Localisation and re-industrialisation are two of the main policy goals South Africa must pursue to grow the economy and create jobs, and President Cyril Ramaphosa came out to bat for both at this year’s three-day Proudly South African Buy Local Summit & Expo.
But the panel discussions at the summit following Ramaphosa’s keynote speech would have had a sobering effect on the president’s mood, as many panelists reminded him of the state’s and the economy’s shortcomings.
This year’s meeting was crucial and had more urgent issues to discuss, given that it took place with the background of a global pandemic and a lockdown from which the economy is yet to recover. As a result, for the first time in its 20-year history, the president addressed the summit virtually.
One of the main questions dogging the deliberations was how South Africa can increase local production and boost exports, during a period when global trade and exports are on the decline.
“Given the global economic climate, we can anticipate decreased demand for our goods, products and services even from our traditional export markets,” Ramaphosa warned.
Creating local demand for the country’s manufactured goods would be a good way to offset a decline of exports, hence the importance of the Buy Local campaign, the president told his audience.

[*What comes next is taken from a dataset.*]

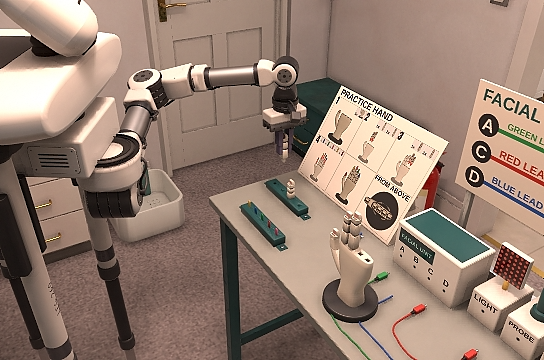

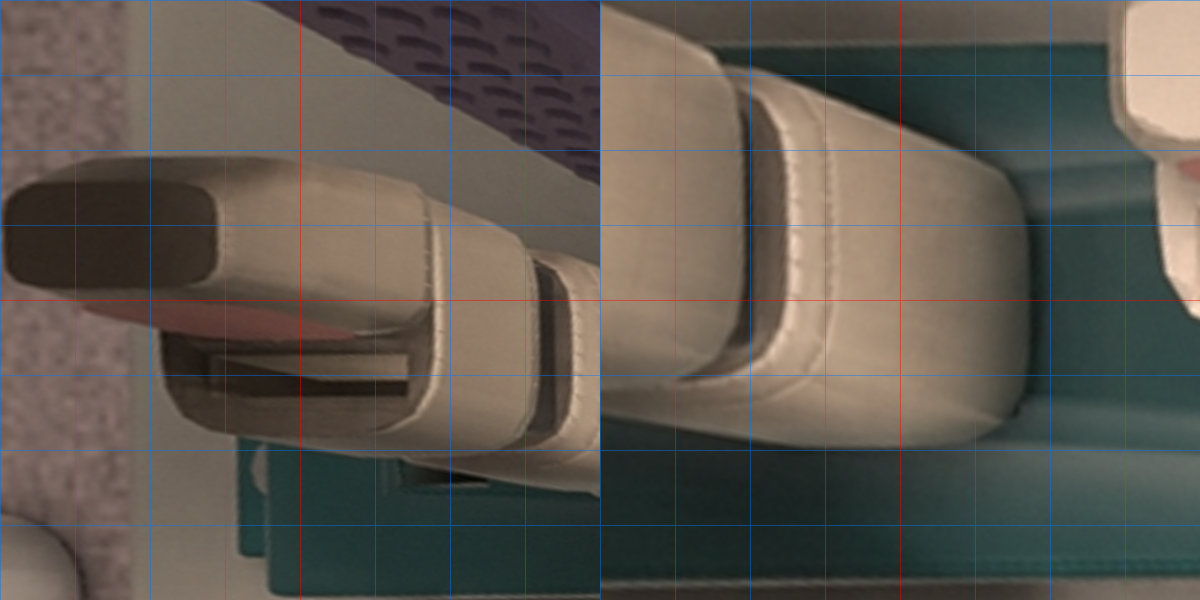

“It is not enough to preach the ‘buy local’ message. We need to practice it. As government, as state-owned enterprises, as businesses, as individuals and as leaders, we need to set an example.”
This included showing that buying local was about investing in quality, in sustaining local businesses and keeping jobs at home.
But South Africa’s recent economic performance suggests ‘localisation’ (both of production and markets) is no easy solution. The economy contracted by 7% in 2020 following months of lockdown restrictions, and unemployment has climbed to 32%.
Some panellists such as economist Thabi Leoka were keen to remind Ramaphosa of this, and other realities that keep South Africa from its stated goals.
Leoka criticised the government’s lack of support on localisation, and also accused it of dragging its feet on the re-industrialisation of the manufacturing sector.
“There are always talks about small businesses and the informal economy all the time, and how they need to be supported as well, and it’s all good and well to support localisation, but where is the support for it?” she asked.
“We need regulations and an environment that are conducive to re-industrialisation, and there has to be a collaboration between labour, the private sector and the government in order for us to industrialise, and sometimes there is an antagonistic relationship between these three parties.”
Dr Stavros Nicolaou, who is Aspen Pharmacare Group’s Senior Executive responsible for Strategic Trade Development, said that the manufacturing sector was key for any economy to survive.
“We have seen many examples, particularly in the last 60 years of economics, that have been moribund and uplifted themselves by a singular focus on industrialisation and creating a strong manufacturing platform,” he said.
“The most important challenge is that if you industrialise you create more jobs and businesses grow. We don’t have time. We’re at a tipping point in industrialisation, so let us reindustrialise and allow the economy and employment numbers change,”.
Cosatu president Zingiswa Losi and University of Free State Chancellor Prof. Bonang Mohale said South Africa had everything it needed to be self-sustainable.
But the government had to be more serious about addressing and removing barriers to entry and creating a policy environment that promotes economic growth and equality, they said.
“South Africa needs to believe in itself, and its government needs to support small businesses,” Losi told the summit.
She lambasted the state’s lack of initiative in steering its procurement system in the right direction.
“We have always been calling for government to play a role in establishing a single online transparent public procurement system that will cover departments, state-owned enterprises and municipalities,” the Cosatu president said.
She accused the state of lacking the political will to punt what had already been agreed on and ensure that it was implemented and monitored.
“When we have addressed the structural inequalities and removed barriers to trade, we will have the opportunity to create businesses in order to hire our own children. South Africa needs to do itself for itself, because nobody else will come from outside to help us,” he said.